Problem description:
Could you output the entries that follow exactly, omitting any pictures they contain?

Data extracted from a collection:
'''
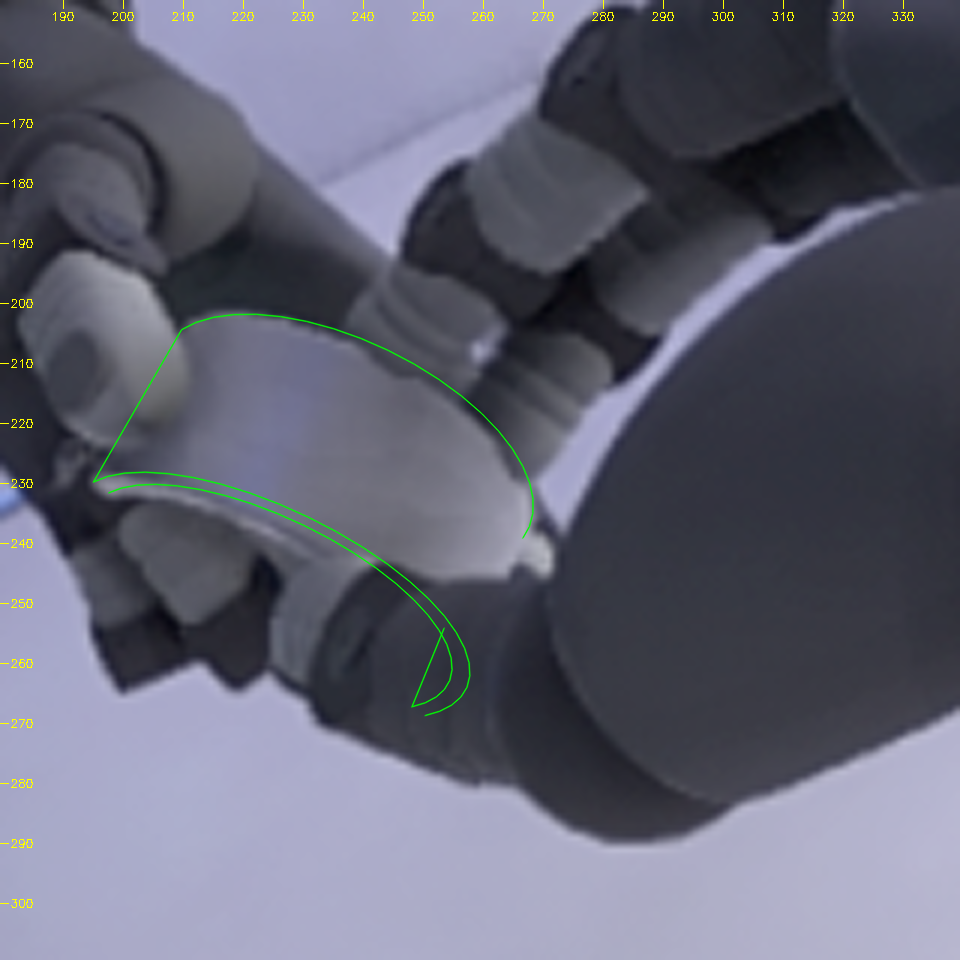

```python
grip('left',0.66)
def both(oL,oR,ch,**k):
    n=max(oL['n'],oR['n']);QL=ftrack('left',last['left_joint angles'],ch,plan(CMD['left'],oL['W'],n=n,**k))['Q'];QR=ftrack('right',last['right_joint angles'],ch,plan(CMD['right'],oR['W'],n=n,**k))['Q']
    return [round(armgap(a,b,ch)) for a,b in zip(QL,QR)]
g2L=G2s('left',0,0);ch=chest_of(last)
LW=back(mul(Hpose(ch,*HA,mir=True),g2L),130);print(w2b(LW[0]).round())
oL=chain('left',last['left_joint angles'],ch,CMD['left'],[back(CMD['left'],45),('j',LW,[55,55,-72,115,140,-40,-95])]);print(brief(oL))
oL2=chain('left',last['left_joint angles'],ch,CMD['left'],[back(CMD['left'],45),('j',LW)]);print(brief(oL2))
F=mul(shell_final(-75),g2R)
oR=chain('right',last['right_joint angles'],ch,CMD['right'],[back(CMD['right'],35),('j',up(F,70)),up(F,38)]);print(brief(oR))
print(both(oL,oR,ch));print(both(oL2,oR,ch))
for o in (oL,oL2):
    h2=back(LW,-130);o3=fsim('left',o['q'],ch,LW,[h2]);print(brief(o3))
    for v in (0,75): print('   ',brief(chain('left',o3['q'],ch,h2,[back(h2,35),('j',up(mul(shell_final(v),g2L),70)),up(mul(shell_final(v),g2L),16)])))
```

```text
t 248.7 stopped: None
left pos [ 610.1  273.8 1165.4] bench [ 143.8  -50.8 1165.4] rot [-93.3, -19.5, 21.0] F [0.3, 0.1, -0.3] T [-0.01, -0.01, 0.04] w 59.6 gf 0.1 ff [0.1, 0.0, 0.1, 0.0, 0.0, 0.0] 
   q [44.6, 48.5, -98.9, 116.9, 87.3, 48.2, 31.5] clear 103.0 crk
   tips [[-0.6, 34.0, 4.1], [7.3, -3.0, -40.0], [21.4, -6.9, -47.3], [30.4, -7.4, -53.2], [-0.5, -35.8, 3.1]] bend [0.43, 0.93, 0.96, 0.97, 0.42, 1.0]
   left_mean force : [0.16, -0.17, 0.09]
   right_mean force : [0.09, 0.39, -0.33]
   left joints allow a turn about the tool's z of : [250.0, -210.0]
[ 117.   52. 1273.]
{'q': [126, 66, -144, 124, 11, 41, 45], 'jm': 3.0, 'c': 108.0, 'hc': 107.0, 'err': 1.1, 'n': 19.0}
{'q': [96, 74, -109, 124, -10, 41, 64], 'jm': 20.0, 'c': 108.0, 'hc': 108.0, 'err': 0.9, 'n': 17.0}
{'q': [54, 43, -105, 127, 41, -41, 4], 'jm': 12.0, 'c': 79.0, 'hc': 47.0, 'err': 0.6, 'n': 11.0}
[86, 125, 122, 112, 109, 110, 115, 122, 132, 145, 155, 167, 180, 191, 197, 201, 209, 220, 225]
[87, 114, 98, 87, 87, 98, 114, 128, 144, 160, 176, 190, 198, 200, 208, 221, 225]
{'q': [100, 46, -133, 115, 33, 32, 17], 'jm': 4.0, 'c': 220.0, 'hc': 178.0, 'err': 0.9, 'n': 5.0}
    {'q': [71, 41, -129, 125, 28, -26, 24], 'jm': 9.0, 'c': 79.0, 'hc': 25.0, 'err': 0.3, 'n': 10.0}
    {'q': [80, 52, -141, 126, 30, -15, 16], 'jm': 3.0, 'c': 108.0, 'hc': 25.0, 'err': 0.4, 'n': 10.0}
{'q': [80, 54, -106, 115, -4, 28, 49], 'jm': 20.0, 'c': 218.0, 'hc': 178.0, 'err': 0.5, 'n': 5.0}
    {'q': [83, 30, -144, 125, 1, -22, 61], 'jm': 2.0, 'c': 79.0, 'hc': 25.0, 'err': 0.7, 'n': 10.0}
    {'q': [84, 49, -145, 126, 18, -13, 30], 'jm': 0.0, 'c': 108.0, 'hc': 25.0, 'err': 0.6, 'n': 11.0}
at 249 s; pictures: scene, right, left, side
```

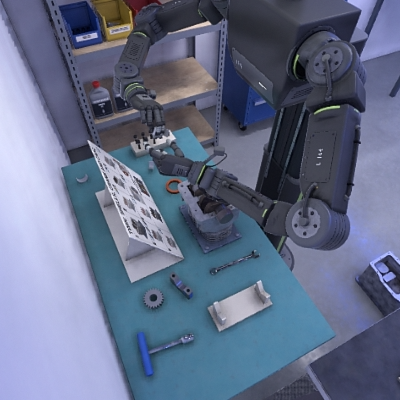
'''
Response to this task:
```python
grip('left',0.66)
def both(oL,oR,ch,**k):
    n=max(oL['n'],oR['n']);QL=ftrack('left',last['left_joint angles'],ch,plan(CMD['left'],oL['W'],n=n,**k))['Q'];QR=ftrack('right',last['right_joint angles'],ch,plan(CMD['right'],oR['W'],n=n,**k))['Q']
    return [round(armgap(a,b,ch)) for a,b in zip(QL,QR)]
g2L=G2s('left',0,0);ch=chest_of(last)
LW=back(mul(Hpose(ch,*HA,mir=True),g2L),130);print(w2b(LW[0]).round())
oL=chain('left',last['left_joint angles'],ch,CMD['left'],[back(CMD['left'],45),('j',LW,[55,55,-72,115,140,-40,-95])]);print(brief(oL))
oL2=chain('left',last['left_joint angles'],ch,CMD['left'],[back(CMD['left'],45),('j',LW)]);print(brief(oL2))
F=mul(shell_final(-75),g2R)
oR=chain('right',last['right_joint angles'],ch,CMD['right'],[back(CMD['right'],35),('j',up(F,70)),up(F,38)]);print(brief(oR))
print(both(oL,oR,ch));print(both(oL2,oR,ch))
for o in (oL,oL2):
    h2=back(LW,-130);o3=fsim('left',o['q'],ch,LW,[h2]);print(brief(o3))
    for v in (0,75): print('   ',brief(chain('left',o3['q'],ch,h2,[back(h2,35),('j',up(mul(shell_final(v),g2L),70)),up(mul(shell_final(v),g2L),16)])))
```

```text
t 248.7 stopped: None
left pos [ 610.1  273.8 1165.4] bench [ 143.8  -50.8 1165.4] rot [-93.3, -19.5, 21.0] F [0.3, 0.1, -0.3] T [-0.01, -0.01, 0.04] w 59.6 gf 0.1 ff [0.1, 0.0, 0.1, 0.0, 0.0, 0.0] 
   q [44.6, 48.5, -98.9, 116.9, 87.3, 48.2, 31.5] clear 103.0 crk
   tips [[-0.6, 34.0, 4.1], [7.3, -3.0, -40.0], [21.4, -6.9, -47.3], [30.4, -7.4, -53.2], [-0.5, -35.8, 3.1]] bend [0.43, 0.93, 0.96, 0.97, 0.42, 1.0]
   left_mean force : [0.16, -0.17, 0.09]
   right_mean force : [0.09, 0.39, -0.33]
   left joints allow a turn about the tool's z of : [250.0, -210.0]
[ 117.   52. 1273.]
{'q': [126, 66, -144, 124, 11, 41, 45], 'jm': 3.0, 'c': 108.0, 'hc': 107.0, 'err': 1.1, 'n': 19.0}
{'q': [96, 74, -109, 124, -10, 41, 64], 'jm': 20.0, 'c': 108.0, 'hc': 108.0, 'err': 0.9, 'n': 17.0}
{'q': [54, 43, -105, 127, 41, -41, 4], 'jm': 12.0, 'c': 79.0, 'hc': 47.0, 'err': 0.6, 'n': 11.0}
[86, 125, 122, 112, 109, 110, 115, 122, 132, 145, 155, 167, 180, 191, 197, 201, 209, 220, 225]
[87, 114, 98, 87, 87, 98, 114, 128, 144, 160, 176, 190, 198, 200, 208, 221, 225]
{'q': [100, 46, -133, 115, 33, 32, 17], 'jm': 4.0, 'c': 220.0, 'hc': 178.0, 'err': 0.9, 'n': 5.0}
    {'q': [71, 41, -129, 125, 28, -26, 24], 'jm': 9.0, 'c': 79.0, 'hc': 25.0, 'err': 0.3, 'n': 10.0}
    {'q': [80, 52, -141, 126, 30, -15, 16], 'jm': 3.0, 'c': 108.0, 'hc': 25.0, 'err': 0.4, 'n': 10.0}
{'q': [80, 54, -106, 115, -4, 28, 49], 'jm': 20.0, 'c': 218.0, 'hc': 178.0, 'err': 0.5, 'n': 5.0}
    {'q': [83, 30, -144, 125, 1, -22, 61], 'jm': 2.0, 'c': 79.0, 'hc': 25.0, 'err': 0.7, 'n': 10.0}
    {'q': [84, 49, -145, 126, 18, -13, 30], 'jm': 0.0, 'c': 108.0, 'hc': 25.0, 'err': 0.6, 'n': 11.0}
at 249 s; pictures: scene, right, left, side
```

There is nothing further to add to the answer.